While in Shanghai, I attended a very relaxed and intimate conversation between painter/author 郁俊 Yu Jun and author/photographer 陈村 Chen Cun, at the Old China Hand Style coffee-house 汉源汇 at 374 Shaanxi Road South.
Seated between Shanghai-born US-based writer 薛海翔 Xue Haixiang and a ceaselessly belching young man, I immediately felt the peculiar mix of aesthetic appreciation and laid back familiarity, which, according to Chen Cun, characterises Shanghai of recent years.
Displaying his passion for the city in both word and manner, Chen Cun remarked several times upon the liveliness and aesthetic lushness of Shanghai as well as its capacity for accommodating people from very different walks of life, not least a multitude of writers and artist. Apart from his short stories, Chen Cun is famous for being among the first in China to seriously promote online fiction (see Michel Hockx recent book Internet Literature in China for details), and under the name of 老鼠 (Mouse), Yu Jun is an active member of his literary online community Minority Vegetable Garden (小众菜园).
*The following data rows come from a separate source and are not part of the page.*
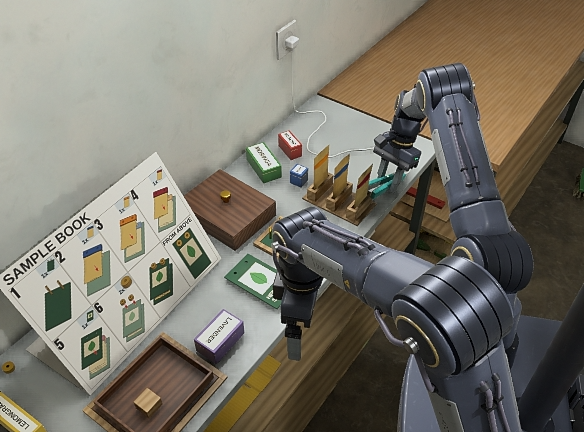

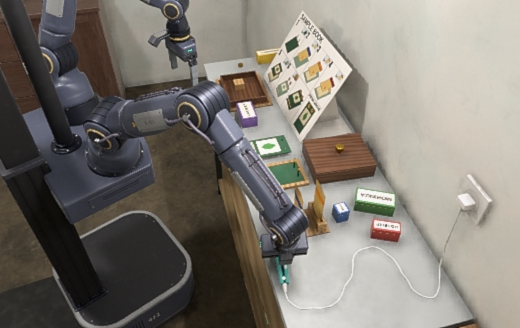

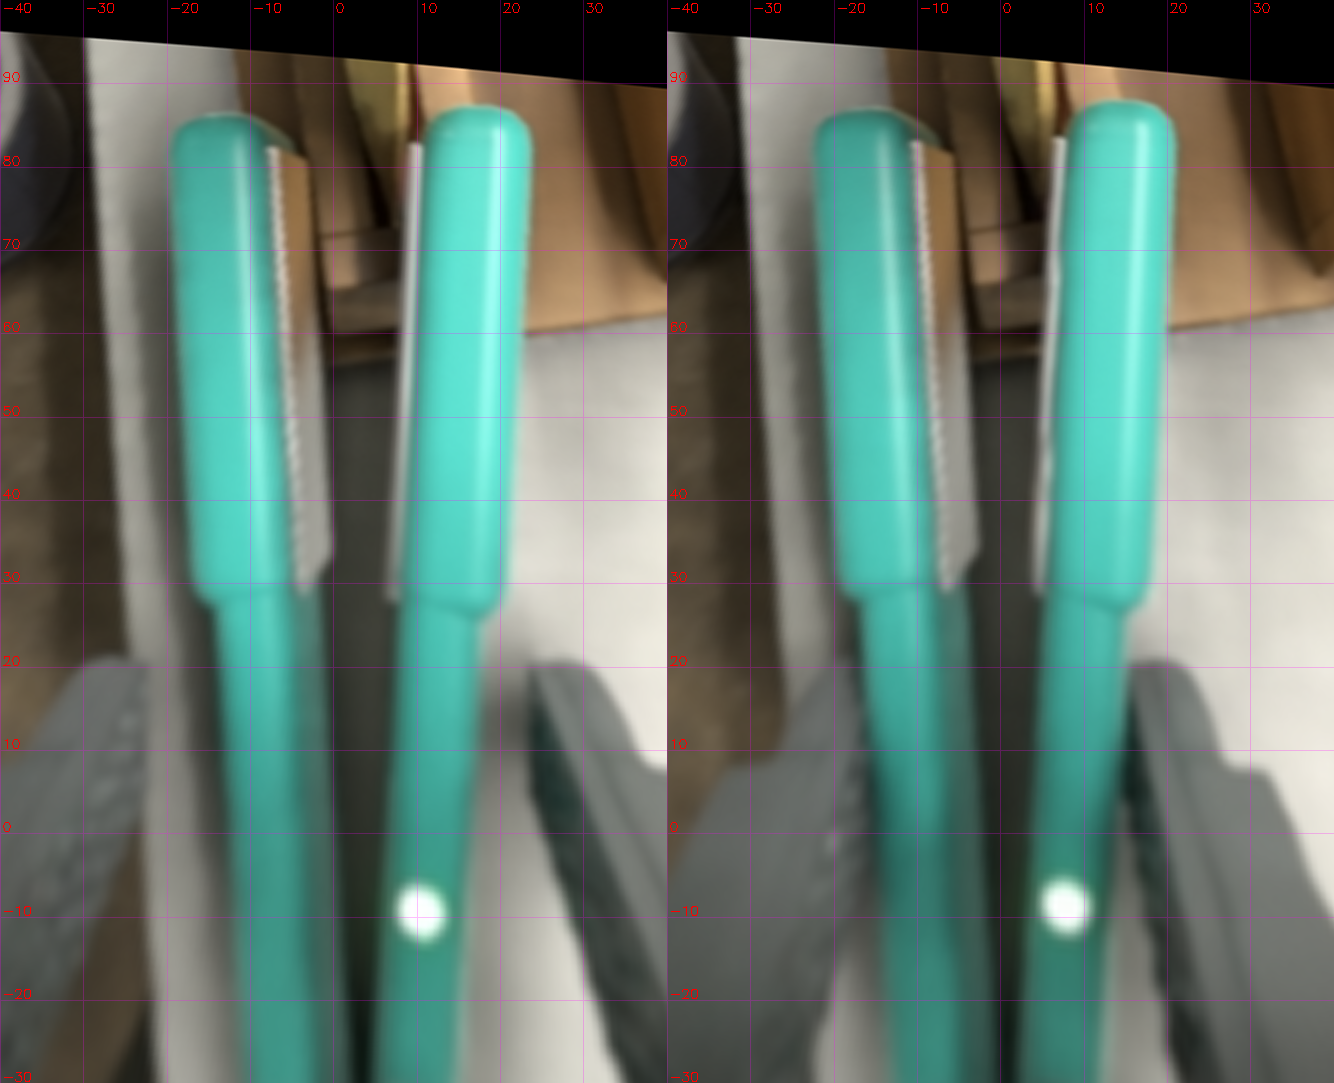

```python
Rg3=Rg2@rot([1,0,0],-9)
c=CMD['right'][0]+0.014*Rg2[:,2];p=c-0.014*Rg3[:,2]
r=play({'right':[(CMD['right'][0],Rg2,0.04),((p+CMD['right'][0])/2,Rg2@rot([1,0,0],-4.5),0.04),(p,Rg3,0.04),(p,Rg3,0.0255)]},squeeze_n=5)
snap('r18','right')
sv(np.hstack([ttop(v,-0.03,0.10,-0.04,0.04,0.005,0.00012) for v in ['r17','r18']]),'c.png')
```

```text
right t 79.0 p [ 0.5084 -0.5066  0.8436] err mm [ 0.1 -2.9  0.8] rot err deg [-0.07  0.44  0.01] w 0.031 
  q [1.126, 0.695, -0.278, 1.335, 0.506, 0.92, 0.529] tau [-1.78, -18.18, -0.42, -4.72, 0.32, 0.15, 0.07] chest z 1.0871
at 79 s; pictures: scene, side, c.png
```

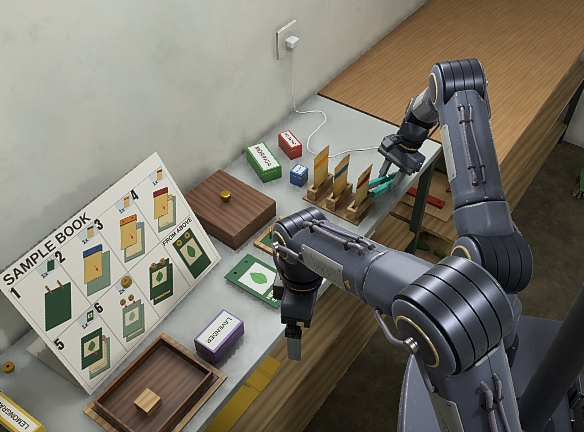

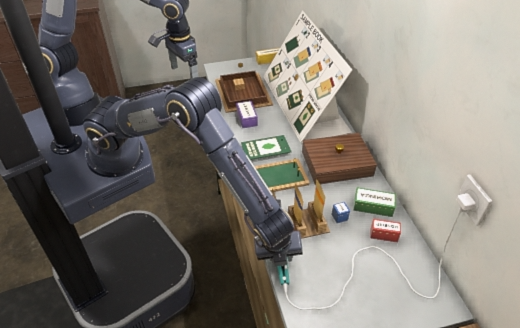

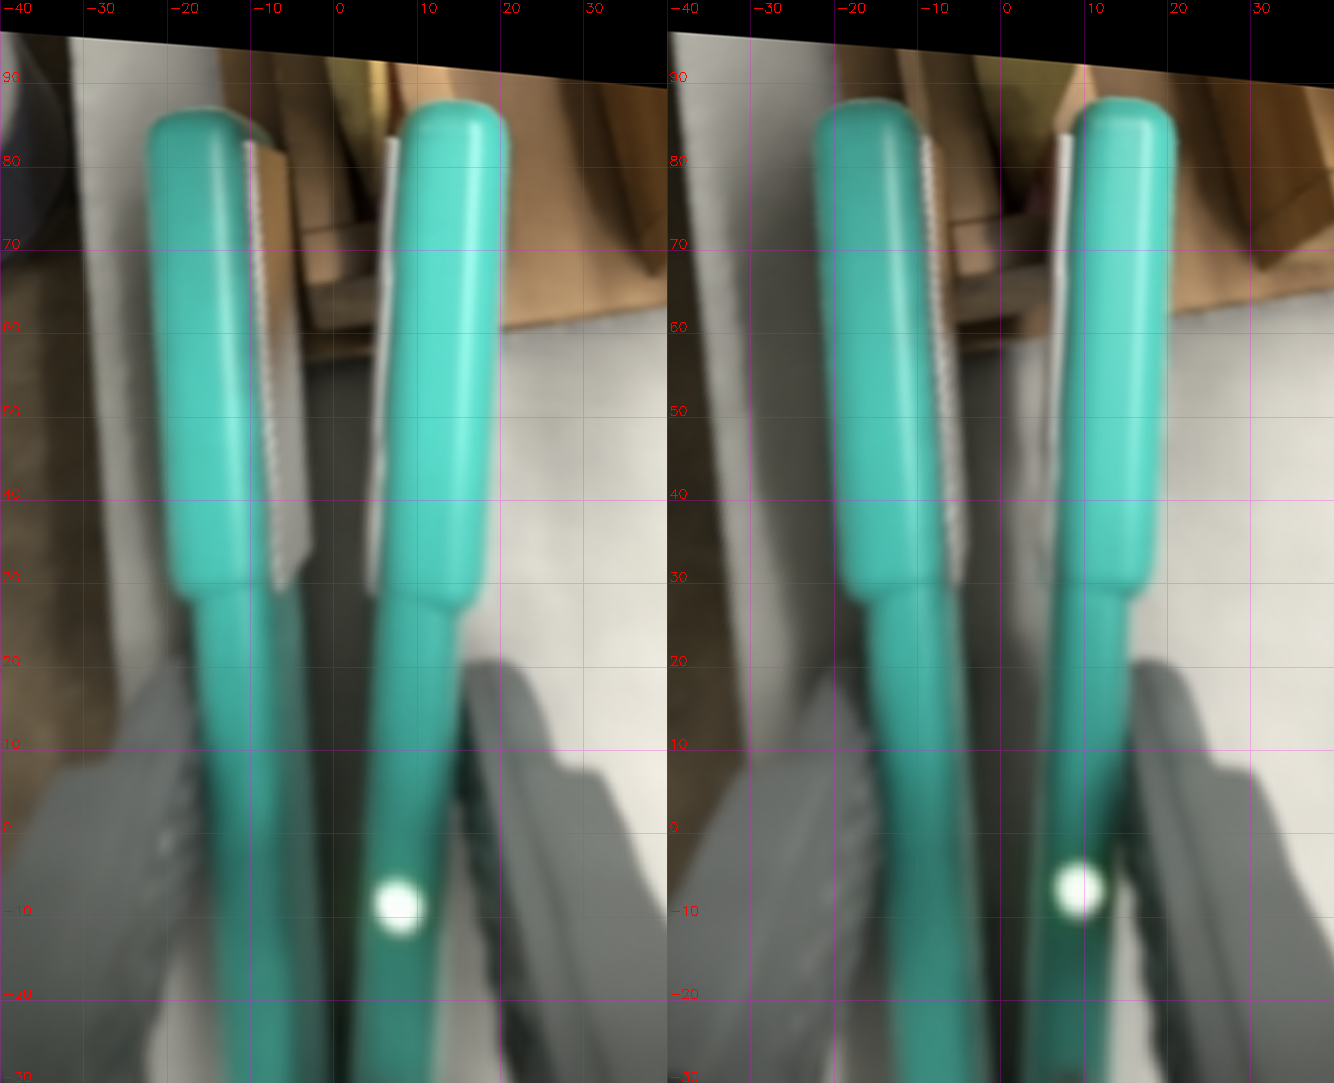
Quite a few questions from the audience centred on Yu Jun’s novel Red Light District (红灯区), about the hidden brothel quarters of Shanghai. Several local readers confessed their surprise at discovering that such areas existed within the boundaries of their own city. Others had, from the title, expected a novel about the Cultural Revolution (in China, yellow is the colour usually associated with sexual promiscuity, while red is the colour of luck and the Communist Party among other things, and red lamps especially are associated with the revolutionary opera Legend of the Red Lantern 红灯记).